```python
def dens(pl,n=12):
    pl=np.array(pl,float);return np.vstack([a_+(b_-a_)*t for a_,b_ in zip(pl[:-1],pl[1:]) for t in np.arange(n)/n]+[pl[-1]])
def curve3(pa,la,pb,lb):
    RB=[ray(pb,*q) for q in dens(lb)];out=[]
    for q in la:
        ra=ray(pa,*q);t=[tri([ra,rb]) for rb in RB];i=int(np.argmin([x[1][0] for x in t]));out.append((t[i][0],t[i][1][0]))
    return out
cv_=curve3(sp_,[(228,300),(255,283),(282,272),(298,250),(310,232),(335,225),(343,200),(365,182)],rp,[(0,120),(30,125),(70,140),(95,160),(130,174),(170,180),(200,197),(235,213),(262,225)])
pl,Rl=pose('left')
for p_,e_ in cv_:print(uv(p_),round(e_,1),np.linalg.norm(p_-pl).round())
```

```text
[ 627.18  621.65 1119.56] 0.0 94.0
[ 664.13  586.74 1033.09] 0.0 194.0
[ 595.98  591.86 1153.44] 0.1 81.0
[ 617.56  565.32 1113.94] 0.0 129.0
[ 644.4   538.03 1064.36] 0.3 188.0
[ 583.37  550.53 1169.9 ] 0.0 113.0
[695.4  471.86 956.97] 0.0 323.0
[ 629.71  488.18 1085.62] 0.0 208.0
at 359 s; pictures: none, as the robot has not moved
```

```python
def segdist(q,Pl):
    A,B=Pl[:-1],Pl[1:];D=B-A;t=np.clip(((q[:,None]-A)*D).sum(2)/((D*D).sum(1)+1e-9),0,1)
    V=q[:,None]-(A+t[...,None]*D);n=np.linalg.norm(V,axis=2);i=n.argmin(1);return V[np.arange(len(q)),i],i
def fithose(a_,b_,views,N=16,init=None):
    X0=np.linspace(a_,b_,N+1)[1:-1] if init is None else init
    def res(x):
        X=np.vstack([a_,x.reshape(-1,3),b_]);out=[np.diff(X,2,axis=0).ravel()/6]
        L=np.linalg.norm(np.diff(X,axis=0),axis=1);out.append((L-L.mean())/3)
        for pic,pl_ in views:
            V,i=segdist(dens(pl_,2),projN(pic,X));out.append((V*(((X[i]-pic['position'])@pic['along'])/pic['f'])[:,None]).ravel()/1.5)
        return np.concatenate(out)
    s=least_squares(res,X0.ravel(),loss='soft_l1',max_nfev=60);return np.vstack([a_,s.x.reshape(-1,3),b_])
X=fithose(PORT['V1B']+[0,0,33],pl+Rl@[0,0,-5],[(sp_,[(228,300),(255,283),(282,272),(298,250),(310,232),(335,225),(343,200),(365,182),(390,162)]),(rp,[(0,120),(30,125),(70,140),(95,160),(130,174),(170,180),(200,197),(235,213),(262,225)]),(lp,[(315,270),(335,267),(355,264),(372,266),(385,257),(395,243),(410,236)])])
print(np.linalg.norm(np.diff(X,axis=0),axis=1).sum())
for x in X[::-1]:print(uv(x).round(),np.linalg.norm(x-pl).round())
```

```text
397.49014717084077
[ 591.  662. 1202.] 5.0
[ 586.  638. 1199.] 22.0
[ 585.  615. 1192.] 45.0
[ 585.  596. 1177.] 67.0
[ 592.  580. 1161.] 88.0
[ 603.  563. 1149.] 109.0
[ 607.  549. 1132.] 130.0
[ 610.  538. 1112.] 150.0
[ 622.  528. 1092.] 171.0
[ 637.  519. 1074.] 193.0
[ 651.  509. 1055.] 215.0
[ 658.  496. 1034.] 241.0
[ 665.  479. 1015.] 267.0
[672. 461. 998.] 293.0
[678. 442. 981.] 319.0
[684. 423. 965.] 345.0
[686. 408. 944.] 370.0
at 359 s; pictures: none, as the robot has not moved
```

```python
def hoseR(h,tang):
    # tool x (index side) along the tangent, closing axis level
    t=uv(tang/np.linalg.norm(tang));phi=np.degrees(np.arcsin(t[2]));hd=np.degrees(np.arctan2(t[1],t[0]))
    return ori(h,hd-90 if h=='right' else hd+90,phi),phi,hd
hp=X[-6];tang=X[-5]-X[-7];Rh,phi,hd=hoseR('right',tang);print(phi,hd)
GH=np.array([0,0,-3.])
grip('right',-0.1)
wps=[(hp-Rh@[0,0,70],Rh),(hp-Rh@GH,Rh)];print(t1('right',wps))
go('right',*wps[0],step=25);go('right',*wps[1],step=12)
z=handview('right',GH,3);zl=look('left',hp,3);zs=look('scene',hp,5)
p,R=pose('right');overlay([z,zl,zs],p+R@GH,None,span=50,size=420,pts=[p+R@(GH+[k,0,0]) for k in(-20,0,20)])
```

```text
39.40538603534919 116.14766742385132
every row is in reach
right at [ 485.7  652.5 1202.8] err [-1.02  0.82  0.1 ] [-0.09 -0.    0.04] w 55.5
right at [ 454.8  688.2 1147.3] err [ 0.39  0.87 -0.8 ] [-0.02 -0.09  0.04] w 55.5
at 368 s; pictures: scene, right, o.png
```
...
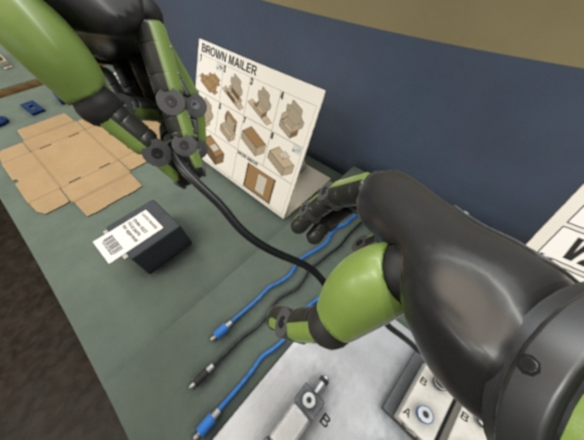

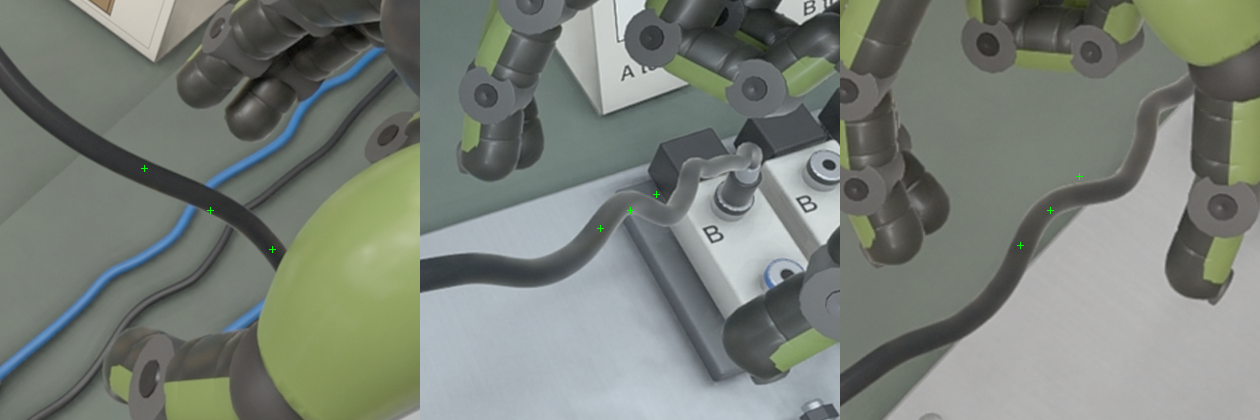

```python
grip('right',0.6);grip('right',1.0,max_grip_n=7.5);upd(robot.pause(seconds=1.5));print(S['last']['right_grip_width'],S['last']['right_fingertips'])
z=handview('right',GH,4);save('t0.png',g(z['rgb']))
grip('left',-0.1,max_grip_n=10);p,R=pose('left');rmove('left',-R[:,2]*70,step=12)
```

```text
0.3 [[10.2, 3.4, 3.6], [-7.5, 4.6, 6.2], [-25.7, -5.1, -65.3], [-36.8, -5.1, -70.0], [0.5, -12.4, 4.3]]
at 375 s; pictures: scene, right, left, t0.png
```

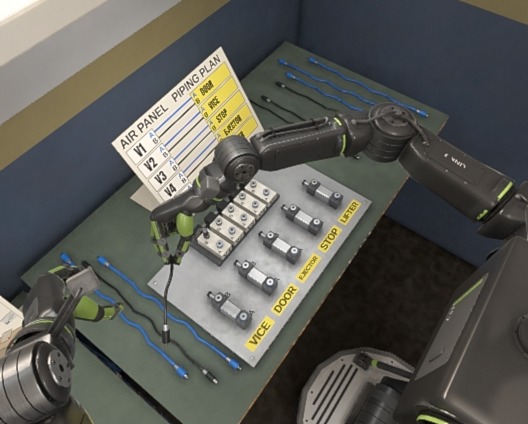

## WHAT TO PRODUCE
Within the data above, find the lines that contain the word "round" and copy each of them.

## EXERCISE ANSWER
for p_,e_ in cv_:print(uv(p_),round(e_,1),np.linalg.norm(p_-pl).round())
for x in X[::-1]:print(uv(x).round(),np.linalg.norm(x-pl).round())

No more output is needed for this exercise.